Since the fall of 2001, Matt Biondi has taught high school math at Parker School in Kamuela, Hawaii. "Instead of addressing adulatory fans on the rubber-chicken circuit, Biondi stands before a room of sarcastic teenagers--and he loves it," Sports Illustrated reported. Biondi lives with his wife and two sons in a small house and bicycles a quarter-mile to work.

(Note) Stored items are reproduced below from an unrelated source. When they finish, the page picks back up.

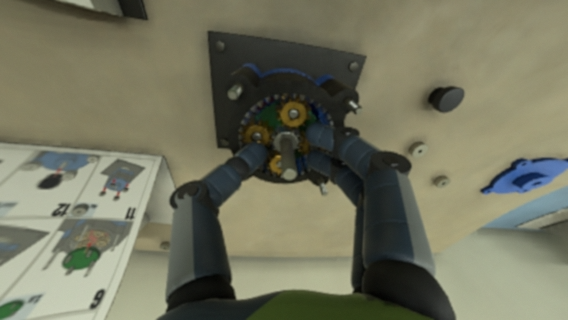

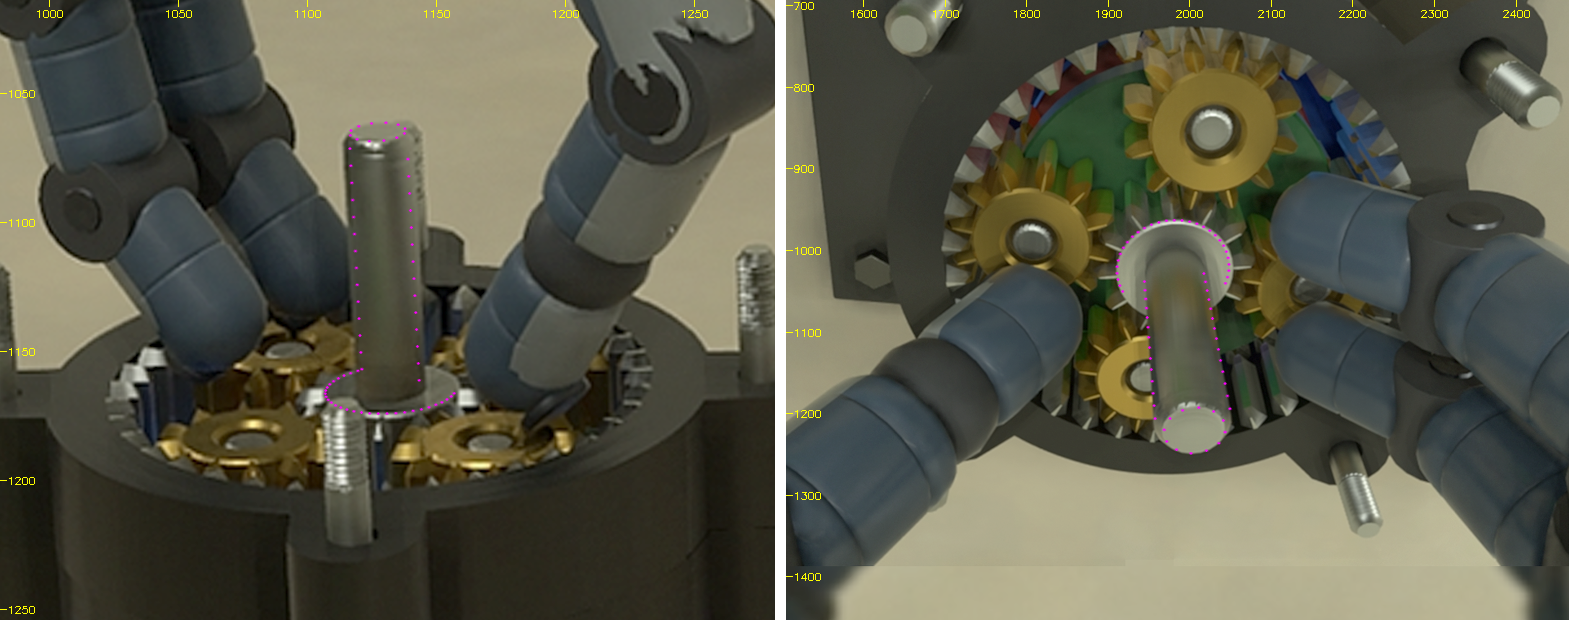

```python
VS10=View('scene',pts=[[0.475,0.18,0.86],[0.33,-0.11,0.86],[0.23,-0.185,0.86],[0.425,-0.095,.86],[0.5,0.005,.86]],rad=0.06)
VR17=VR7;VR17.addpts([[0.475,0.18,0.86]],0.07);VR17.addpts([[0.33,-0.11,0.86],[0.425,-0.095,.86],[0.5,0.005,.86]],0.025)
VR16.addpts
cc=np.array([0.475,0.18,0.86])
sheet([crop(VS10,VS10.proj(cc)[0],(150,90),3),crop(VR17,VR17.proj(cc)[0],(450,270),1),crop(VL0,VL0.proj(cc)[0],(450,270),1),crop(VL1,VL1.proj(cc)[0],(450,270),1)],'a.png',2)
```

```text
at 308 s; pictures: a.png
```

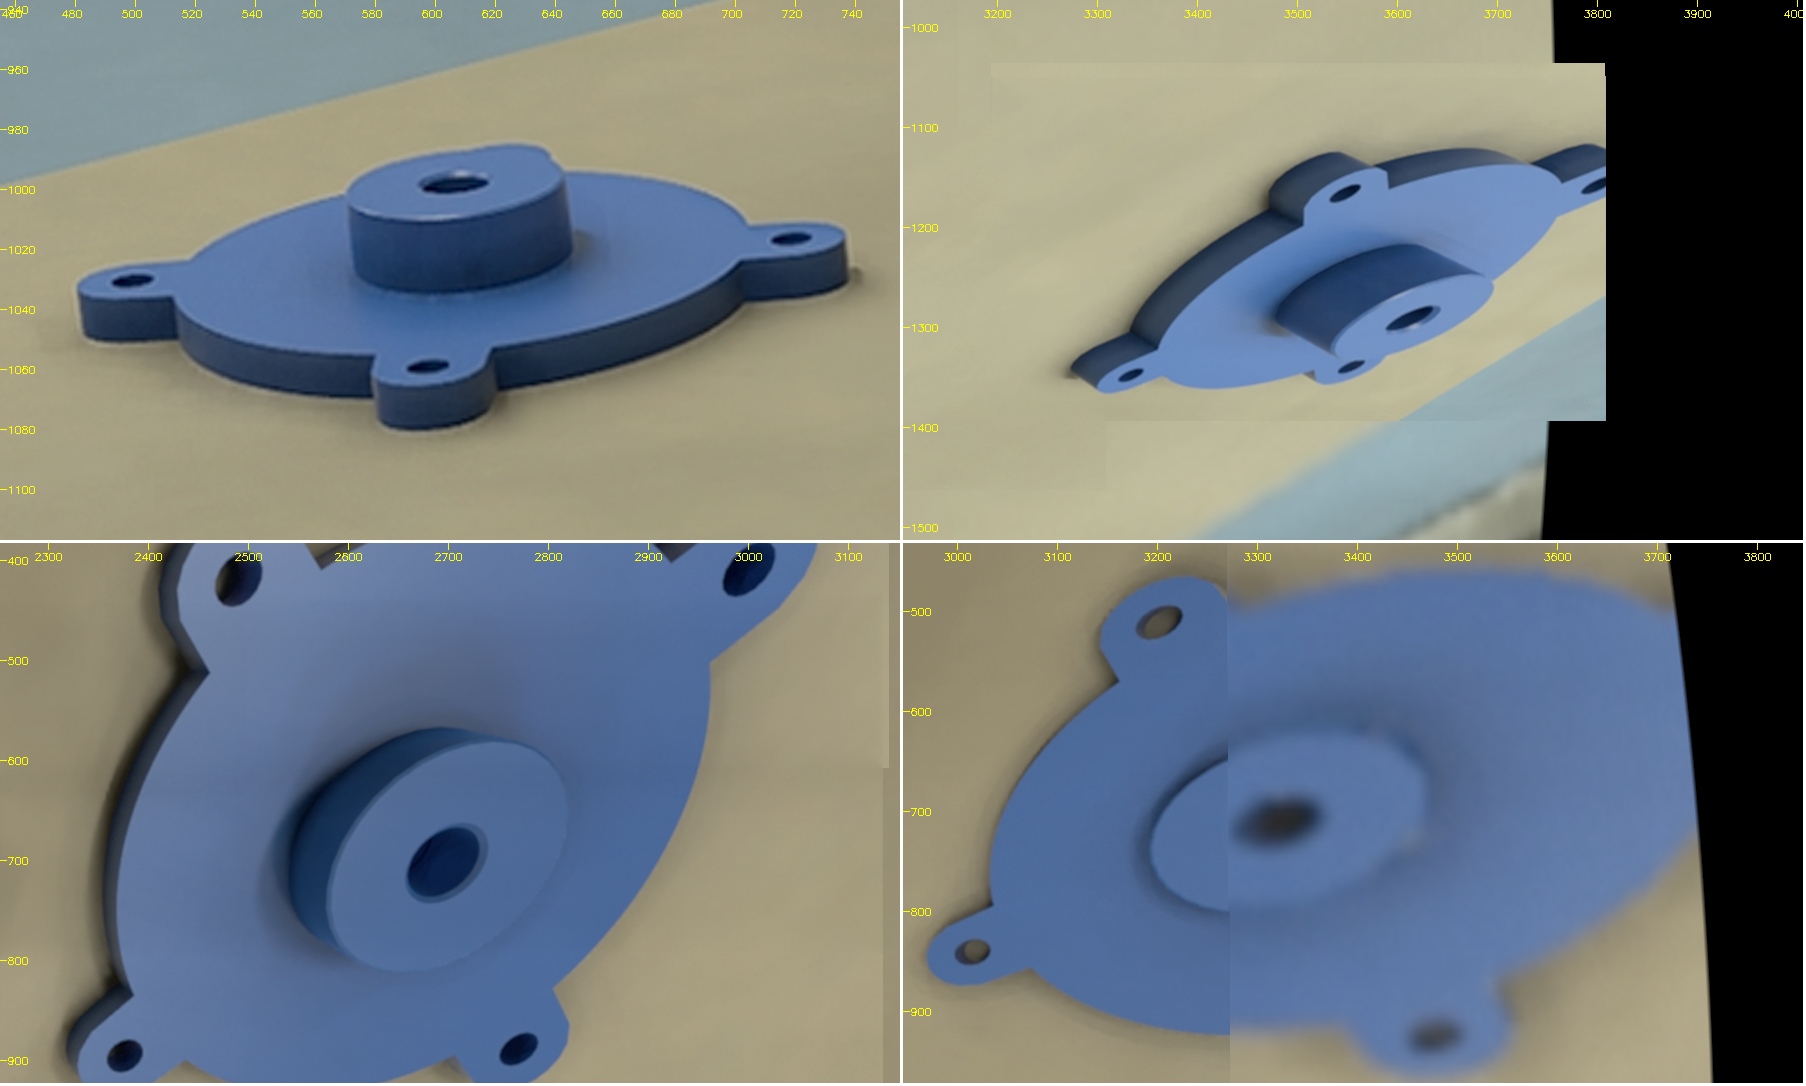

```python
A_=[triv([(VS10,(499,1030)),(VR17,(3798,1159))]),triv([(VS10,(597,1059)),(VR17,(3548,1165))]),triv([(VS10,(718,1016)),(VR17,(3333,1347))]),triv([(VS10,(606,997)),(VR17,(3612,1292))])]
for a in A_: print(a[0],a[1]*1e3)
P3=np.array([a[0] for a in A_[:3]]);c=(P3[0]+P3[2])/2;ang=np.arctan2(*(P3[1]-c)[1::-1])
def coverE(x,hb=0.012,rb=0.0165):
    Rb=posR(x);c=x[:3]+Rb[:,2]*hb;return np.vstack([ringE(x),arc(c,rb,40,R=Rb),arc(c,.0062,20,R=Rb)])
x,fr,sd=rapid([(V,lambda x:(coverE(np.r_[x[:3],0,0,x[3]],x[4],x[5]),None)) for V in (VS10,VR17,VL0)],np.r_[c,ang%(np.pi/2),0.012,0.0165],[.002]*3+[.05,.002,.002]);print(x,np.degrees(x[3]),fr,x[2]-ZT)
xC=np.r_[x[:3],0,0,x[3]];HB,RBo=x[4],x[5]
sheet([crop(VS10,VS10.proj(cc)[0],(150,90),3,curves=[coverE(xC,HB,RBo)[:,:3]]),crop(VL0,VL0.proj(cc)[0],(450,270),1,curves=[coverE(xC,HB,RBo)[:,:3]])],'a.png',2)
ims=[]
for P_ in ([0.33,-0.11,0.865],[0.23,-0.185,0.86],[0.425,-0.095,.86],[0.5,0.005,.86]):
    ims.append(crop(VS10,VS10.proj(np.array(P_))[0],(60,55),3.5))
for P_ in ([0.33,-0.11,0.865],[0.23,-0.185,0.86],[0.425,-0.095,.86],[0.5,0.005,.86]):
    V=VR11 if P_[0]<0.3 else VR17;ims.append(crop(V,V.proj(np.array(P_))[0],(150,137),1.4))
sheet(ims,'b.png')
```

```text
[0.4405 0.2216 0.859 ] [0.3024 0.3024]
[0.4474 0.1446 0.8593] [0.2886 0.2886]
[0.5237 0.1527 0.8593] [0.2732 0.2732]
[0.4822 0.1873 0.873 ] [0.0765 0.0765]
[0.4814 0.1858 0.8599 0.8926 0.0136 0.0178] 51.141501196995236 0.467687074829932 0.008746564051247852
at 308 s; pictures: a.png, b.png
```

The man who once said his grueling competitive career left him "scarred for swimming," continues to distance himself from his past. "When he had two job offers from Hawaii private schools," Sports Illustrated said, "he chose the school that didn't have a swim team."


AWARDS

1983, Member of NCAA Champion water polo team; 1984, All-American in swimming and water polo; member of NCAA Champion water polo team; 1984, Gold medal (4x100 meter freestyle relay), Olympic Games, Los Angeles; 1985, NCAA Swimmer of the Year; American Swimmer of the Year; All-American in swimming and water polo; 1985, NCAA champion in 100 yard freestyle, 200 yard freestyle, 4x100 yard freestyle relay, 4x200 yard freestyle relay; 1986, U.S. Olympic Committee Male Athlete of the Year; NCAA Swimmer of the Year; All-American in swimming and water polo; 1986, NCAA champion in 50 yard freestyle, 100 yard freestyle, 200 yard freestyle, 4x100 yard freestyle relay, 4x200 yard freestyle relay; 1986, Three gold medals (100 meter freestyle, 4x100 meter freestyle relay, 4x100 meter medley relay), one silver medal (100 meter butterfly); and three bronze medals (50 meter freestyle, 200 meter freestyle, 4x200 meter freestyle relay), World Championships, Madrid, Spain; 1987, NCAA Swimmer of the Year; All-American in swimming and water polo; member of NCAA Champion water polo team; 1987, NCAA champion in 50 yard freestyle, 100 yard freestyle, 200 yard freestyle, 4x100 yard freestyle relay; 1988, U.S. Olympic Committee Male Athlete of the Year; 1988, Five gold medals (50 meter freestyle, 100 meter freestyle, 4x100 meter freestyle relay, 4x200 freestyle relay, 4x100 medley relay), one silver medal (100 meter butterfly), and one bronze medal (200 meter freestyle), Olympic Games, Seoul, South Korea; 1990, Four gold medals (50 meter freestyle, 100 meter freestyle, 4x100 meter freestyle relay, 4x100 meter medley relay) and one silver (100 meter butterfly), Goodwill Games, Seattle; 1991, Three gold medals (100 meter freestyle, 4x100 meter freestyle relay, 4x100 meter medley relay) and one silver medal (50 meter freestyle), World Championships, Perth, Australia; 1992, Two gold medals (4x100 meter freestyle relay, 4x100 meter medley relay) and one silver medal (50 meter freestyle), Olympic Games, Barcelona, Spain.